Beyond Bad Grammar in Corporate Website and Blog Content Writing

As a corporate blogging trainer in Indianapolis, my favorite recommendation to business owners and the freelance blog content writers they hire to help bring their message to their customers is simply this:

Dress your blog in its best. Prevent blog content writing “wardrobe malfunctions” such as grammar errors, run-on sentences, and spelling errors. I counter any observation that most readers won’t catch any errors with this simple question:

 “Can you afford to have even one potential customer noticing your lack of care?”

But as I continue to read hundreds of pages of business blogs and corporate websites each week (a prerequisite for anyone providing business blogging assistance or writing content for websites), I’m noticing something that goes far beyond bad grammar and even beyond lack of care.  I’m finding content on blogs and on websites that’s at least partially incomprehensible.

Here are just four of the many instances of online content I found difficult or impossible to understand. I’ve reproduced each of these paragraphs word for word as they appeared on their respective sites.


  1. Supplemental cause to speak over inside using a taxes lawyer is the usefulness it creates.  Not merely might interacting stipulations with an IRS adviser turn into neurologically worrying, yet.
  2. Wonderful jewelries.  They were so gorgeous and classy too.  I love those jewelries which is so unique with its design.  Choose best jewelry boxes to secure such amazing jewelries.
  3. Despite of being subject to constant ailing condition, Billy Graham managed to serve the U.S. President in the bestest form. It is just like as if he was ready for this small meeting and after it was regrettably over, Obama made his way to West Virginia to offer his condolences and express his views on the loss of those unfortunate 29 miners, who got killed in a coal mine explosion on April 5th.
  4. Blogs vary in quality. There are blogs that you can easily label as poorly written immediately after a short glance while other blogs are simply so good that take your breath away. On the other hand, there are those blogs that are good but seem far away to being great – blogs that simply can’t rise from mediocrity.

(This last example is particularly sad, since the subject of the paragraph is poorly written blogs! “Far away to being great”? “So good that take your breath away?”  All I can say is “Huh?”)

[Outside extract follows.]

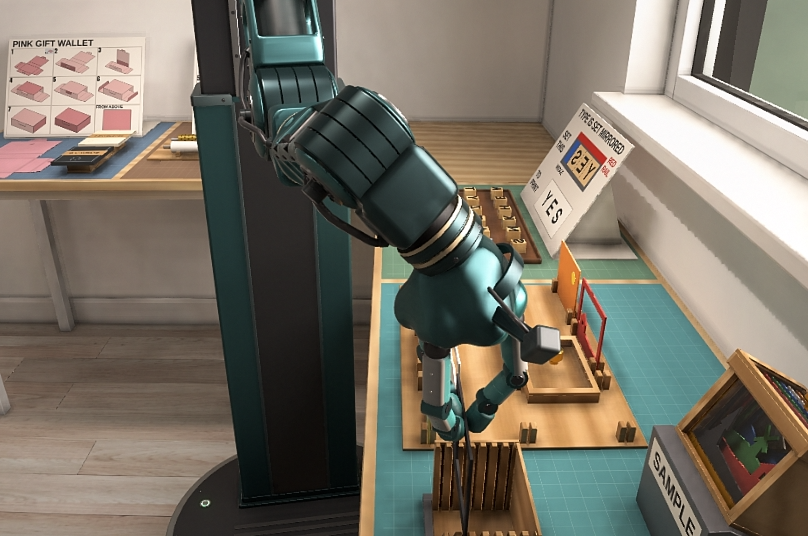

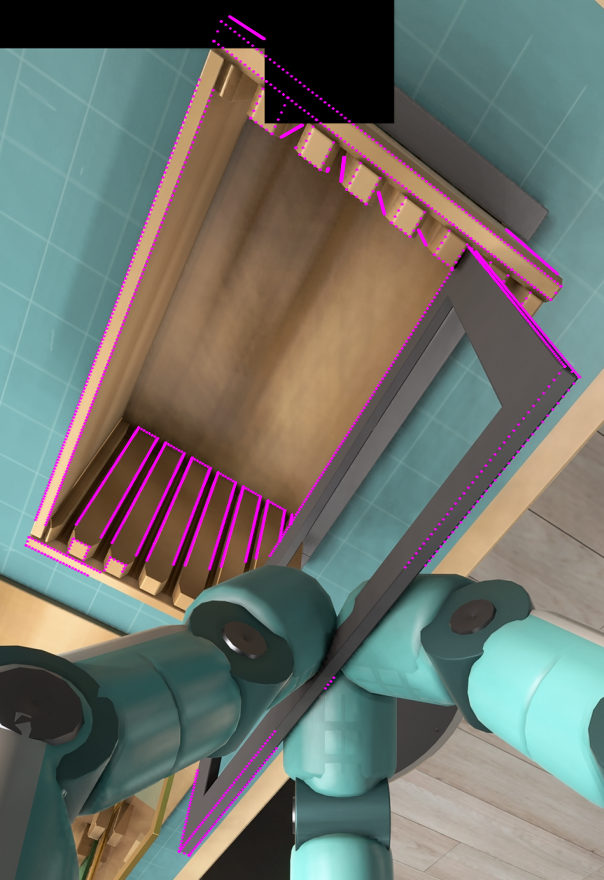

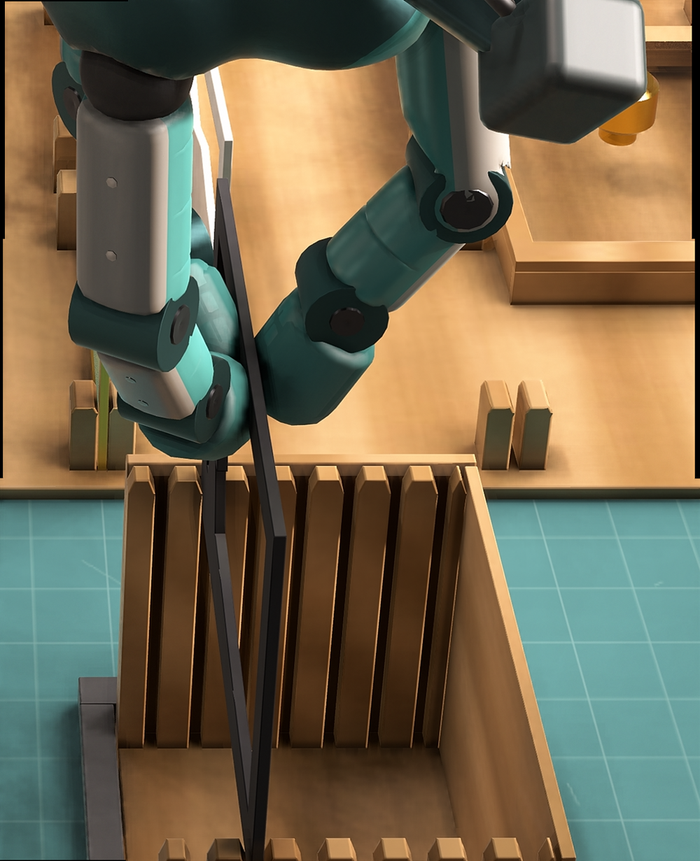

I confess that when I began to come across incomprehensible online content, my first “take” was that it must have been created by non-native speakers of the English language. Business owners or professional practitioners had needed content writing help, I concluded, and had chosen to outsource the work overseas to save on costs.

When I learned about “spinned content”, I realized that the “gibberish” effect in some of the incomprehensible text I was finding could well be the work of a computer program, not of some overseas content writer.

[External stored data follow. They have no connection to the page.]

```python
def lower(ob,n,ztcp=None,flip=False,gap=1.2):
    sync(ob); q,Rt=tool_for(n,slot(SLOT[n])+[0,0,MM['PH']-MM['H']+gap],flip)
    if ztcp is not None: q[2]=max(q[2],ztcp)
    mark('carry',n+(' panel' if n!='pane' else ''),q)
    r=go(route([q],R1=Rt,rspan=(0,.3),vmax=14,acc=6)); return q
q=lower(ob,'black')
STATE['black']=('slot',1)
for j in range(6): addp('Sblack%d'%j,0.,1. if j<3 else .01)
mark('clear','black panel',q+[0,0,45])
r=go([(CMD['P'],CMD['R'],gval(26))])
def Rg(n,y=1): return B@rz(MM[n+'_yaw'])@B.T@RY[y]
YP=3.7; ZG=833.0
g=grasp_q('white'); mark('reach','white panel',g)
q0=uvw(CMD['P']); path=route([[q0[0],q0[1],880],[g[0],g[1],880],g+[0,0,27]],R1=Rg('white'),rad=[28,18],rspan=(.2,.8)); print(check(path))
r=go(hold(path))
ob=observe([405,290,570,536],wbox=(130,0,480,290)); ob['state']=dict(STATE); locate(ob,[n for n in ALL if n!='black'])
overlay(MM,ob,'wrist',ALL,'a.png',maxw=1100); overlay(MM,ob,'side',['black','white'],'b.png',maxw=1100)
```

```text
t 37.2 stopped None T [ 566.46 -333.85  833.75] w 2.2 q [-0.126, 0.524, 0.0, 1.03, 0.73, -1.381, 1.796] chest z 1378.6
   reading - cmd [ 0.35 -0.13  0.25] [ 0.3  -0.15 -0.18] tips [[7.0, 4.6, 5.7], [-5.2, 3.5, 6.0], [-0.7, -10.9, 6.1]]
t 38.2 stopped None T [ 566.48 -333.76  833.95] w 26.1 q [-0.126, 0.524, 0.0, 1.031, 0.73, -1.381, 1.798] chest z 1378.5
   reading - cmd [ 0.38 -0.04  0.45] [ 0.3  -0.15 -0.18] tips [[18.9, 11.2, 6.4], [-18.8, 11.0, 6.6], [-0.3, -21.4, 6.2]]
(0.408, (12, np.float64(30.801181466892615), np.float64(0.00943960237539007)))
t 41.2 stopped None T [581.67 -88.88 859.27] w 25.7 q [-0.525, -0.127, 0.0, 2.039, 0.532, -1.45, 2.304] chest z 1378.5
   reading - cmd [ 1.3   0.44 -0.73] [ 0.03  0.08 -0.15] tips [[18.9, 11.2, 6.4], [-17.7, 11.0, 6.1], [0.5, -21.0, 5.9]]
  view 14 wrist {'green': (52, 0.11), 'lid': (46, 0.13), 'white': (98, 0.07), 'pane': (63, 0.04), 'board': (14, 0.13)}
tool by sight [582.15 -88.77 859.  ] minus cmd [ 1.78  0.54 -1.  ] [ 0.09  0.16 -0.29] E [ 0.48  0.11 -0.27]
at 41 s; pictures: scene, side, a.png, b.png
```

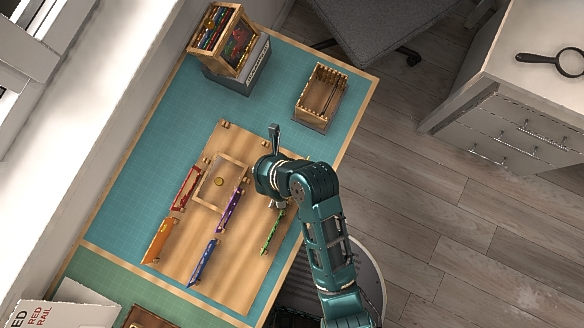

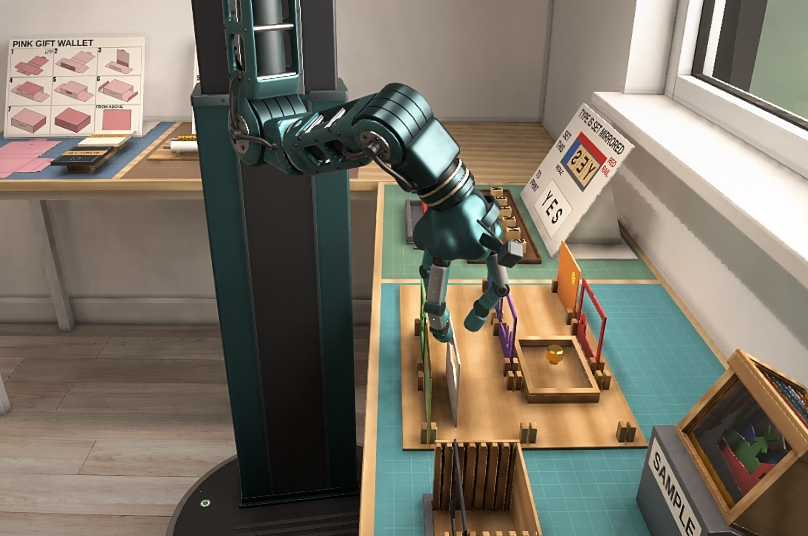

Spinned content is reproduced by replacing words with synonyms, for the purpose of re-using content (and repeating keyword phrases) many times with an eye to “winning search”.  As SEO Positive explains, “Since the spinning software cannot discern context or meaning, there is a higher possibility of reconstructing the article into something meaningless.”

Now I have two questions to pose to business owners and professional practitioners:

            “Can you afford to have potential customers noticing your lack of care?”

            “Can you afford to have gibberish associated with your brand?”